Another interesting thing that I learnt during this time - it’s downright scary how effective can little, interdisciplinary team be. Group consisting of designer, programmer and good animator is able to put ideas to life in no time. Sure, we had lots of assets/code to lean on’ It still was cool that it literally would take us 40-50 minutes to try some completely new attacks, player actions or NPC behaviours (from basic idea to rough result, which would then be either thrown out (usually) or tweaked further). At times we’d even mock ourselves about it (as in ‘OK, I animated this attack in 20 minutes, now let’s see how quickly can you code it’ [just for the record, I did in 19m45s and don’t let anyone tell you otherwise]). Remember how many times someone says/thinks: ‘wouldn’t it be cool to do X’, but then the idea gets discarded, because it’s too late or it’s too much work? When doing prototype - it shouldn’t happen. You just try it. It may be cool or it may suck, but you won’t know it until you play it. In gamedev you never work in vacuum, but in prototyping phase the feeling of teamwork seems especially strong, just because the results are so quickly visible and everyone’s there to rate/tweak the hell out of them. Sometimes, it feels like pair programming, just there’s 3 or 4 of you and you’re the only one programming with the rest of wise asses breathing down your neck, complaining about compilation speed and throwing crazy ideas for improvements before the game has even a chance to load for the first time.
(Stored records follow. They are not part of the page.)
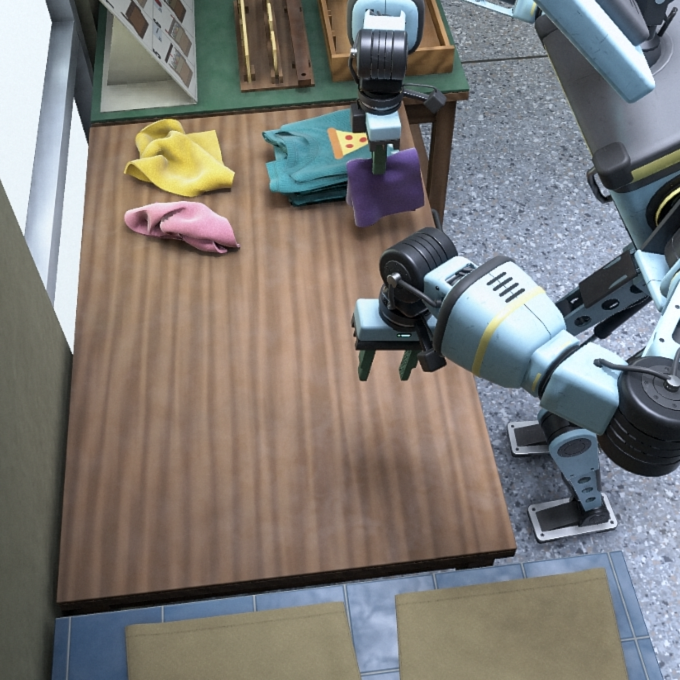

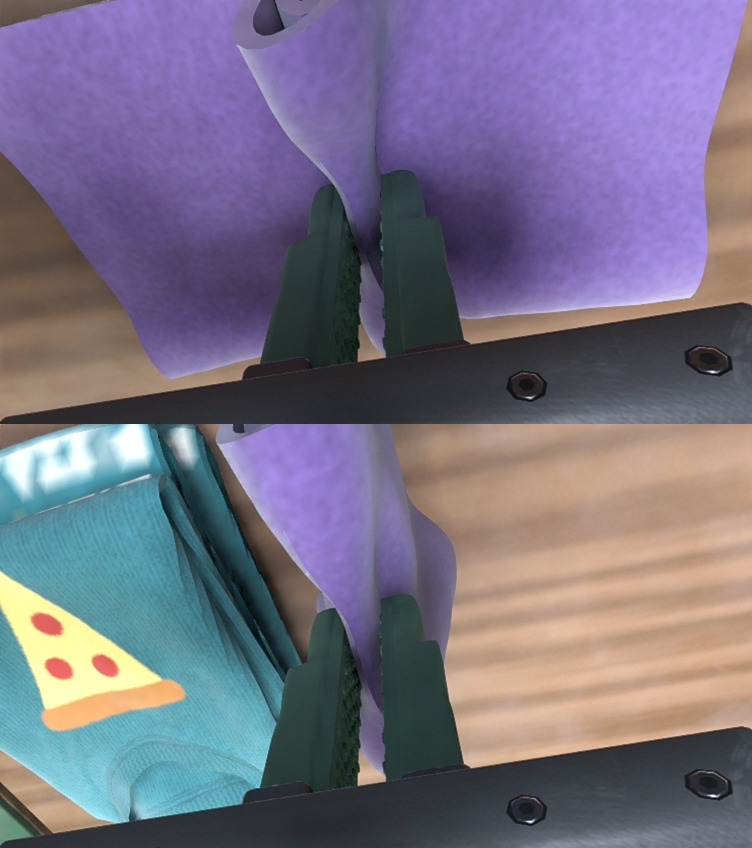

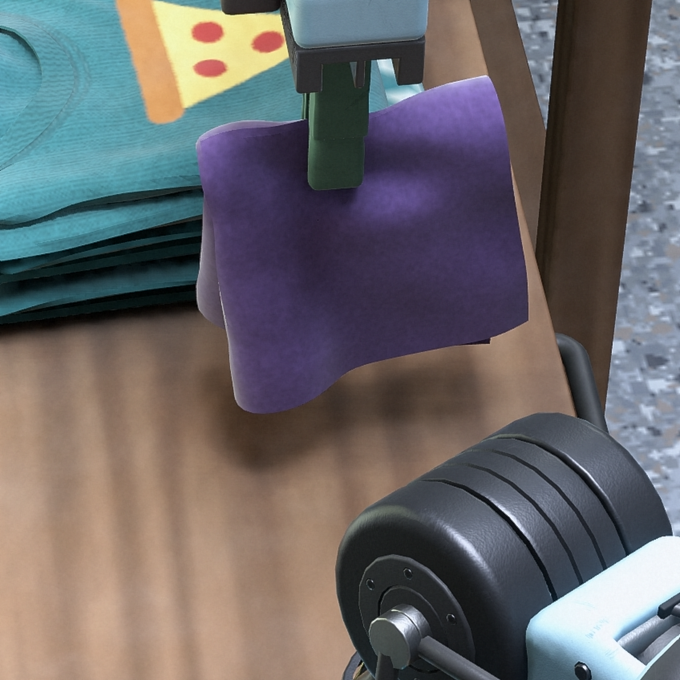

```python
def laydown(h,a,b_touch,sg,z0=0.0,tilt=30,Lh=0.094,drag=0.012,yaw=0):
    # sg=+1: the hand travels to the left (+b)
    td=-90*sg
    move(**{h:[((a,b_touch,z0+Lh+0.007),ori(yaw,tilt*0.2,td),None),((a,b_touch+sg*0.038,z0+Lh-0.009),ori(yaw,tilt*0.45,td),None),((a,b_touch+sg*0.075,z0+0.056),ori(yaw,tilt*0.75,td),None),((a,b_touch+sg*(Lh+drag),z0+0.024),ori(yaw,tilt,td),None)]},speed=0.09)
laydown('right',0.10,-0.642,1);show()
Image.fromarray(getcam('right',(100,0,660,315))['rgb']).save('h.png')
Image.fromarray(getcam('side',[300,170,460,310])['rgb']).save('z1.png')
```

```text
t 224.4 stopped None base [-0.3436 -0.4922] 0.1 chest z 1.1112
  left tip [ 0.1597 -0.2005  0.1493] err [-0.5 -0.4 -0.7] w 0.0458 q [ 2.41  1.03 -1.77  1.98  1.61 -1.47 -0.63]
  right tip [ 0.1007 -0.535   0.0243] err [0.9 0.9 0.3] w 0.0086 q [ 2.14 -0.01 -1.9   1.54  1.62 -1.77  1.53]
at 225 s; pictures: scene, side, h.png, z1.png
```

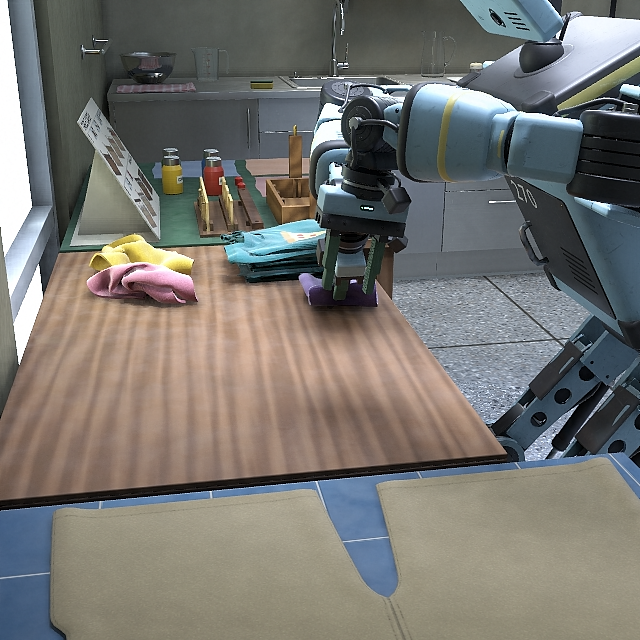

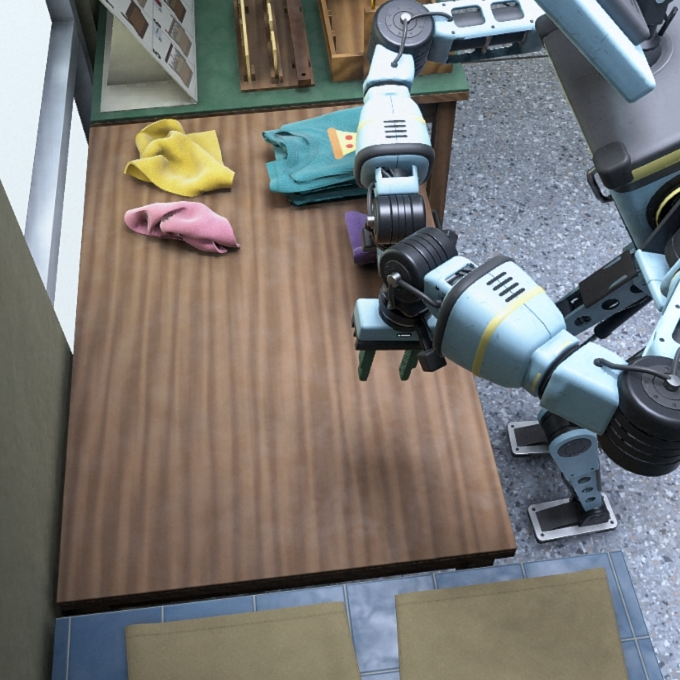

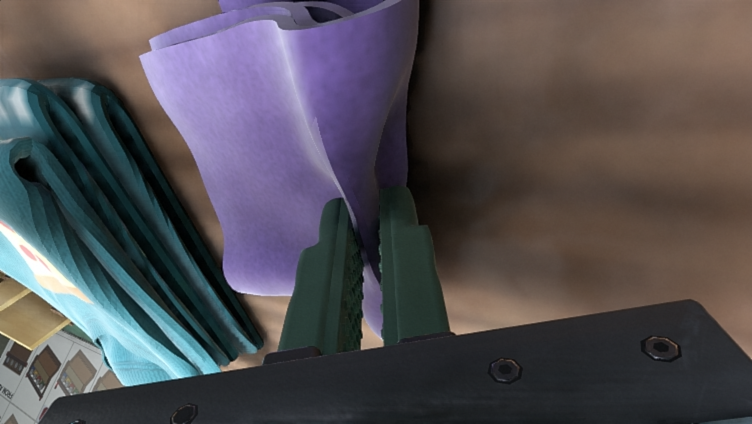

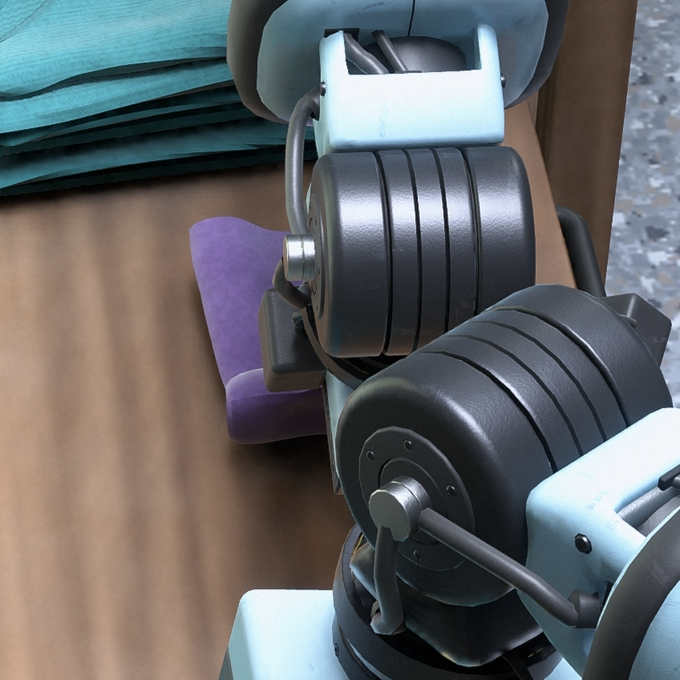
On top of all that, I got to spent 1.5 months in Lyon as a bonus. All in all, I had lots of fun, it surely is very interesting stage of production. Hectic, but enjoyable.

In other news:

  • I uploaded first version of radix sorter class in RDESTL. It’s rather basic, integers only (no smart floating-point tricks yet), but from my tests it seems quite effective.

  • OpenCL standard has been released.

  • List of GDC 2009 sessions is up, some tasty stuff there, especially Gaffer’s lectures seem interesting.

Old comments

disappointed 2009-04-12 19:35:36

too bad your company raped wsg in the meantime…

curious 2009-04-13 12:46:16

Disappointed, could you elaborate on that? Statements like this make no sense to most of polish developers, cause all we know is that CD Projekt hired WSG to port Witcher to consoles. And if you wanted to target Maciej only, he’s got email…

admin 2009-04-18 18:18:04

I no longer work at CDPR and my involvement with this particular project stopped in December’08, so I’m not sure what you mean here, especially that being just a lowly code monkey, I’ve obviously never dealt with business matters.

js 2009-04-29 22:10:55

I think disappointed means that :
http://www.gamesindustry.biz/articles/financial-dispute-puts-the-witcher-games-on-hold
CDPR replied:
http://www.rpgwatch.com/show/newsbit?rwsiteid=1&newsbit=11905

xp 2010-10-18 18:04:55

Great! In case you didn’t know, people out there are using rdestl for serious stuff:
http://unbounddeveloper.com/node/17

xp 2010-10-08 21:57:07

do you plan to implement move constructor in RDESTL?

admin 2010-10-09 23:17:37

At some point - most certainly. Need to find time to get MSVC2k10 first.